"Frollini testati da Il Salvagente rivelano acrilammide e micotossine: risultati e implicazioni per la salute."
"Il test de Il Salvagente del 2025 rivela la presenza di acrilammide e micotossine nei frollini: scopri i risultati e le implicazioni per la salute."

Frollini sotto esame: il test de Il Salvagente svela la presenza di acrilammide e micotossine

Il mondo dei biscotti da colazione, un alimento fondamentale per le mattine di milioni di italiani, è recentemente finito sotto i riflettori. Un’indagine condotta da Il Salvagente ha svelato risultati preoccupanti riguardo la presenza di acrilammide e micotossine in 29 campioni di biscotti, comprendenti sia marchi noti che prodotti di private label. Questo test, pubblicato a novembre 2025, ha esaminato non solo gli ingredienti, ma anche le sostanze potenzialmente dannose generate durante il processo di produzione.

Acrilammide e micotossine: cosa è stato trovato nei biscotti

I ricercatori hanno analizzato biscotti di marchi rinomati come Mulino Bianco, Doria, Saiwa e Balocco, oltre a prodotti distribuiti da catene come Coop, Lidl, Esselunga, Conad ed Eurospin. Tra i 13 biscotti bianchi e 16 integrali testati, l’attenzione è stata rivolta all’acrilammide, una sostanza che si forma quando gli alimenti amidacei vengono cotti a temperature elevate. Questo composto, derivante dalla reazione di Maillard, è noto per conferire al cibo un aspetto dorato e croccante, ma presenta un rischio significativo: l’acrilammide è classificata come probabile cancerogeno dall’IARC dell’OMS.

Le analisi, effettuate dai laboratori dell’Università Federico II di Napoli, hanno rivelato un valore medio di 88,6 microgrammi per chilo nei biscotti testati. Sebbene questo dato sia al di sotto della soglia di 350 µg/kg stabilita per gli adulti in Europa, si avvicina pericolosamente al limite di 150 µg/kg per i bambini fino a tre anni. Alcuni campioni, come gli Esselunga Frollini alla panna e i Doria Bucaneve, hanno superato i 130 microgrammi, rappresentando un serio rischio per la salute dei più piccoli in caso di consumo ripetuto.

L’EFSA, l’Agenzia europea per la sicurezza alimentare, ha già richiesto misure per limitare la presenza di acrilammide nei prodotti destinati ai bambini. Tuttavia, l’Unione Europea non ha ancora stabilito limiti di legge definitivi, lasciando solo soglie orientative. Questo implica che i prodotti che si avvicinano a questi livelli non sono obbligati a essere ritirati dal mercato, mantenendo la questione aperta e preoccupante.

Altri contaminanti e qualità degli ingredienti: zuccheri, fibre, additivi e oli da monitorare

Oltre all’acrilammide, il test ha esaminato anche le micotossine, sostanze tossiche prodotte da funghi che possono contaminare i cereali. I valori di deossinivalenolo (DON) e zearalenone sono risultati ampiamente sotto i limiti di legge in tutti i campioni analizzati. Tuttavia, l’attenzione si è spostata su tossine emergenti come le Enniatine, per le quali non esistono ancora limiti normativi a livello europeo. Alcuni biscotti, come gli Esselunga Frollini e i Doria Bucaneve, hanno mostrato tracce significative di queste sostanze, sebbene in quantità inferiori rispetto alle soglie di rischio note.

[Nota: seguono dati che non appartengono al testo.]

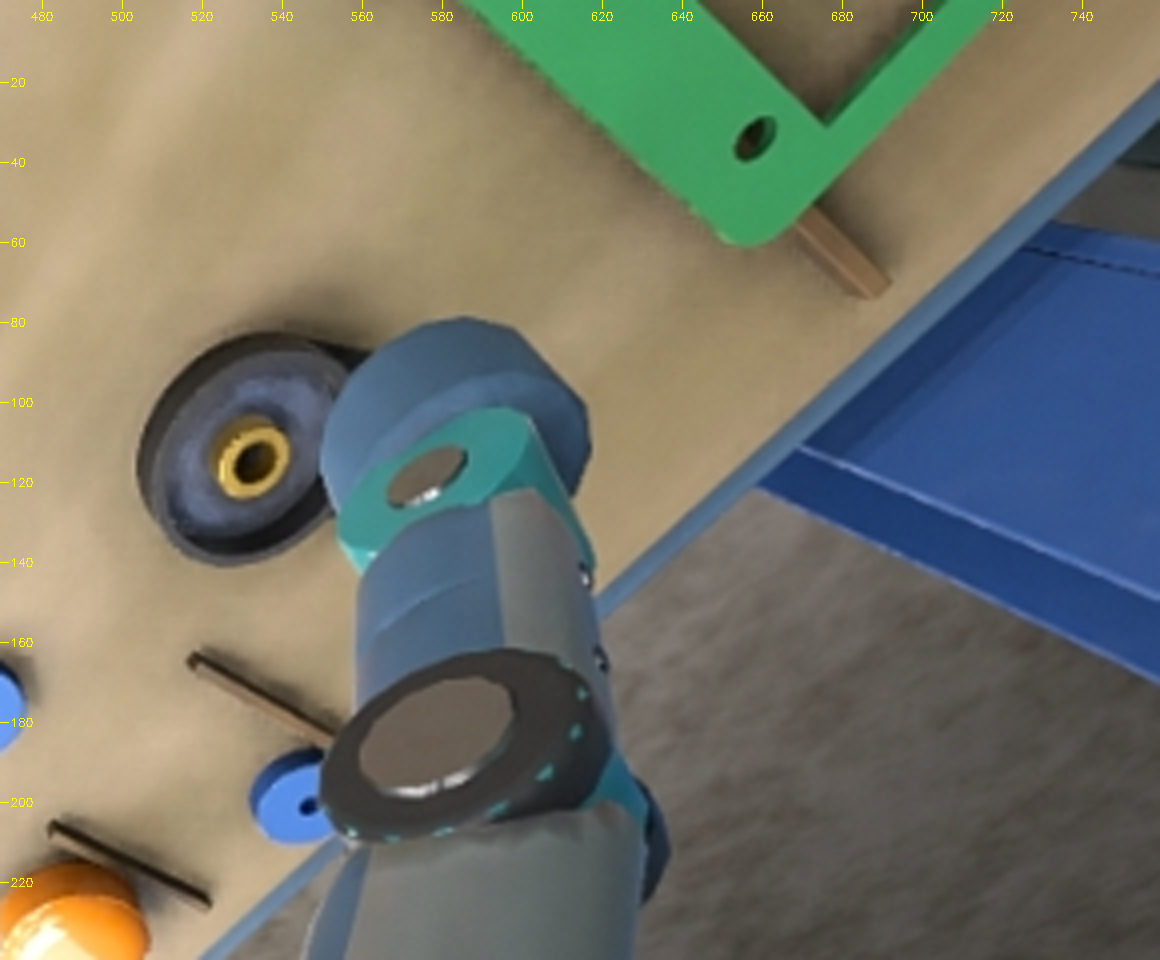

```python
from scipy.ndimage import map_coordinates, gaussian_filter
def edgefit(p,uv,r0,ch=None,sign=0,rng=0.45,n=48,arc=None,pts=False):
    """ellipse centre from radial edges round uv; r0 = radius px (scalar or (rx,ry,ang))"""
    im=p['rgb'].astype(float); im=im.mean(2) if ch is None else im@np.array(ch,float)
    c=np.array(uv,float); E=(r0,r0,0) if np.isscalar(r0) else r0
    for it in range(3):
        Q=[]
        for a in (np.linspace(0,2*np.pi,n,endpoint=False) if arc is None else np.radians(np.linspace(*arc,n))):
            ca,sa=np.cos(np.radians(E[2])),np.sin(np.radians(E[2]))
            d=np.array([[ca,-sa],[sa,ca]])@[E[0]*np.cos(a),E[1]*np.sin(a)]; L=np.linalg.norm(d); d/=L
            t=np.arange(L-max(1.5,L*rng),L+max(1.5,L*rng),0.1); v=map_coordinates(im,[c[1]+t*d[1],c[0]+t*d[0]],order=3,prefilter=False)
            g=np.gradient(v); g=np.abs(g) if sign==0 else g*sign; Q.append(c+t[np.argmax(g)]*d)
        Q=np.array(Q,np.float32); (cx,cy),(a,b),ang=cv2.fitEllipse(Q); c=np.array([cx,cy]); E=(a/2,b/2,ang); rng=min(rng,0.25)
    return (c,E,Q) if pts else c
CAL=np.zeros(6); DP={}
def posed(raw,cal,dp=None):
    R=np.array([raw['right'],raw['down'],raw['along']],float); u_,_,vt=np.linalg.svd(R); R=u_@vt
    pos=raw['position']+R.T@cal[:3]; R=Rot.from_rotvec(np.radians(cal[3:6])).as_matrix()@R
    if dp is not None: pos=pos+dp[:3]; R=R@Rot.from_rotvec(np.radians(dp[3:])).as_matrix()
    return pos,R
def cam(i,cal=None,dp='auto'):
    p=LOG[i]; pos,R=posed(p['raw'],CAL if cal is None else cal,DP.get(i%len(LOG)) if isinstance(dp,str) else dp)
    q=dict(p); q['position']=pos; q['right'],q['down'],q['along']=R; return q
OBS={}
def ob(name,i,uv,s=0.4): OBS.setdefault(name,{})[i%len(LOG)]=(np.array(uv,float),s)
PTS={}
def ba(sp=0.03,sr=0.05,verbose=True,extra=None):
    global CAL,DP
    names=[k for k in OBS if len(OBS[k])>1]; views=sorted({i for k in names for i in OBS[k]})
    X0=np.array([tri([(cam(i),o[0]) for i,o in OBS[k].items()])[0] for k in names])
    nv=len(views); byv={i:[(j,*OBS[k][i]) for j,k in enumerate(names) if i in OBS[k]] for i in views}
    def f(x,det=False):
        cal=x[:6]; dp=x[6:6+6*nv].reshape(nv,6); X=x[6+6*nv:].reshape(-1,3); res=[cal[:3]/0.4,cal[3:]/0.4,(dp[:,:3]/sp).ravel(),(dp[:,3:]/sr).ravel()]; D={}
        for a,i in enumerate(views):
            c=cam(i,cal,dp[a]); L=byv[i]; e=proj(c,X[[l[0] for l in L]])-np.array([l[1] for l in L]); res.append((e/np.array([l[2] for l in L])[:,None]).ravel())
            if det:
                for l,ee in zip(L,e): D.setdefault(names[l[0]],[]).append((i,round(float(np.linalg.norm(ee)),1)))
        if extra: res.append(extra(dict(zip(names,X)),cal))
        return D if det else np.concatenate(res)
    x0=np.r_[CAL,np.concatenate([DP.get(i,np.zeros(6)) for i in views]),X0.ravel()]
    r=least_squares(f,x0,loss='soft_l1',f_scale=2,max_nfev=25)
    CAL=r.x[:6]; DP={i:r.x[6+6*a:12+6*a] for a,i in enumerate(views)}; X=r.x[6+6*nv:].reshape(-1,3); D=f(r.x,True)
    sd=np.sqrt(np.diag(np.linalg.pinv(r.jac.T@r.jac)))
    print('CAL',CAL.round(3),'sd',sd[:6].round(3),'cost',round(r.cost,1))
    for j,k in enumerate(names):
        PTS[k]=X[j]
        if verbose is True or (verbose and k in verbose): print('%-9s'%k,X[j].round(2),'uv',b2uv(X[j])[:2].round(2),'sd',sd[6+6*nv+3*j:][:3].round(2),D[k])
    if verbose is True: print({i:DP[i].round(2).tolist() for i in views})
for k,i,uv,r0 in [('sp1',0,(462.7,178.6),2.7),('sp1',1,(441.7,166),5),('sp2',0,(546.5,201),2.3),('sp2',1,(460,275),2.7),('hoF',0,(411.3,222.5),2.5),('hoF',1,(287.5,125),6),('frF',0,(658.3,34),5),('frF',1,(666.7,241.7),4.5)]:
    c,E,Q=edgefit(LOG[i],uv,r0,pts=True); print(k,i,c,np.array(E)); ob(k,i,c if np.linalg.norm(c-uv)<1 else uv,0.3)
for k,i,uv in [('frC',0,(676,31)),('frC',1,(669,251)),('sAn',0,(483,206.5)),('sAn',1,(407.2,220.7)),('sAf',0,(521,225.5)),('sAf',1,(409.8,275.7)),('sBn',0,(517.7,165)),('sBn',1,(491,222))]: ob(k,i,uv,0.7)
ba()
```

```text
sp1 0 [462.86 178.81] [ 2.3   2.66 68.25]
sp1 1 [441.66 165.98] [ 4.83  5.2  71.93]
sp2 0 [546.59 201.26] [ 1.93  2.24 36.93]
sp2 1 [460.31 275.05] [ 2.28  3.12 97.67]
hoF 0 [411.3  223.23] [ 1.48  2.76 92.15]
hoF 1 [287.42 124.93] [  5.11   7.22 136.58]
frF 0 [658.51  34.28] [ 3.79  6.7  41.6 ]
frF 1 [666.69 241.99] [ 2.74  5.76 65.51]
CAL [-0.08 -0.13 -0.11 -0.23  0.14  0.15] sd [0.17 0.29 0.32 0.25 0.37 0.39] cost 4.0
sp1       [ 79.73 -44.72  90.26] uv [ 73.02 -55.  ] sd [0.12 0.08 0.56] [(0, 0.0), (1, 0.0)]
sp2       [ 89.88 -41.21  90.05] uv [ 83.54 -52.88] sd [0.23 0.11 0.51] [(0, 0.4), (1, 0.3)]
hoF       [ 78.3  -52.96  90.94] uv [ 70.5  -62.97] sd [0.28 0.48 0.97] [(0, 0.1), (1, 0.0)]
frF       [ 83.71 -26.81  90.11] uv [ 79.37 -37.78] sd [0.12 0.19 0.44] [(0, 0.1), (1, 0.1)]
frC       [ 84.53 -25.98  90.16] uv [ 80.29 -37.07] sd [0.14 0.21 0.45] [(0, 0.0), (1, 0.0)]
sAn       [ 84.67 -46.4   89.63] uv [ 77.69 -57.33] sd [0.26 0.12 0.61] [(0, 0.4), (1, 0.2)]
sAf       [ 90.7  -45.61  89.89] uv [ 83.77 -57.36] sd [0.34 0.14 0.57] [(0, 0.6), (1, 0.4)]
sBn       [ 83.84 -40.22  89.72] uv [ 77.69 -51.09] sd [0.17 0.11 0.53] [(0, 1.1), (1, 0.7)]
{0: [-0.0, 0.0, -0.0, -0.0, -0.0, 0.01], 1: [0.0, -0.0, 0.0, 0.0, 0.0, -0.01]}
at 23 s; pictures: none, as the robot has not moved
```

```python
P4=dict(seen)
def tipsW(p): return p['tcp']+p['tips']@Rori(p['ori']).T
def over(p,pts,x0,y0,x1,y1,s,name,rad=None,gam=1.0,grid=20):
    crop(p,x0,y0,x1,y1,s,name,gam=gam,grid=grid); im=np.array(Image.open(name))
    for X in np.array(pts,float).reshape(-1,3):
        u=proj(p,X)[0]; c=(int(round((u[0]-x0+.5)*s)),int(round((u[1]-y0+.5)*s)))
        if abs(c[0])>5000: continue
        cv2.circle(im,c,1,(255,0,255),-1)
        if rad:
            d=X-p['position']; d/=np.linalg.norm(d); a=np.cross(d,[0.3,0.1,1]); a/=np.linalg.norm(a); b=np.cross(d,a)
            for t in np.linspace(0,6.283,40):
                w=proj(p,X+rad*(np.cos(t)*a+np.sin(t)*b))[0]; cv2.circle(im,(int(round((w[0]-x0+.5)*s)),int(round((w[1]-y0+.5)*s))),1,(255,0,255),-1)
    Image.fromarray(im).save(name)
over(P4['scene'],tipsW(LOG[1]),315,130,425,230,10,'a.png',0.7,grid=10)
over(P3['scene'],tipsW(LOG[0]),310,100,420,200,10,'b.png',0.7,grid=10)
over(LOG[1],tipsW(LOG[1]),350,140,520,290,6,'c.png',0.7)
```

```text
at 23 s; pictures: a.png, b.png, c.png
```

Il test ha anche valutato la qualità nutrizionale complessiva dei biscotti, premiando quelli più ricchi di fibre e con un minor contenuto di zuccheri. Alcuni marchi si sono distinti positivamente, mentre altri hanno mostrato criticità legate alla presenza di ingredienti come olio di palma, sciroppo di glucosio-fruttosio, fosfati e edulcoranti come il maltitolo, che in alte quantità può causare disturbi intestinali. La trasparenza delle etichette, sebbene fondamentale, non sempre riesce a raccontare la reale composizione del prodotto, lasciando i consumatori in balia di scelte poco informate.

Tra i biscotti che hanno ricevuto punteggi più bassi nel test, spiccano gli Esselunga Frollini alla panna e i Doria Bucaneve, entrambi penalizzati per i livelli elevati di acrilammide e per la presenza di micotossine. Il test completo, con le valutazioni dettagliate di ogni singolo biscotto, è stato pubblicato nel numero di novembre de Il Salvagente, disponibile anche online per gli abbonati.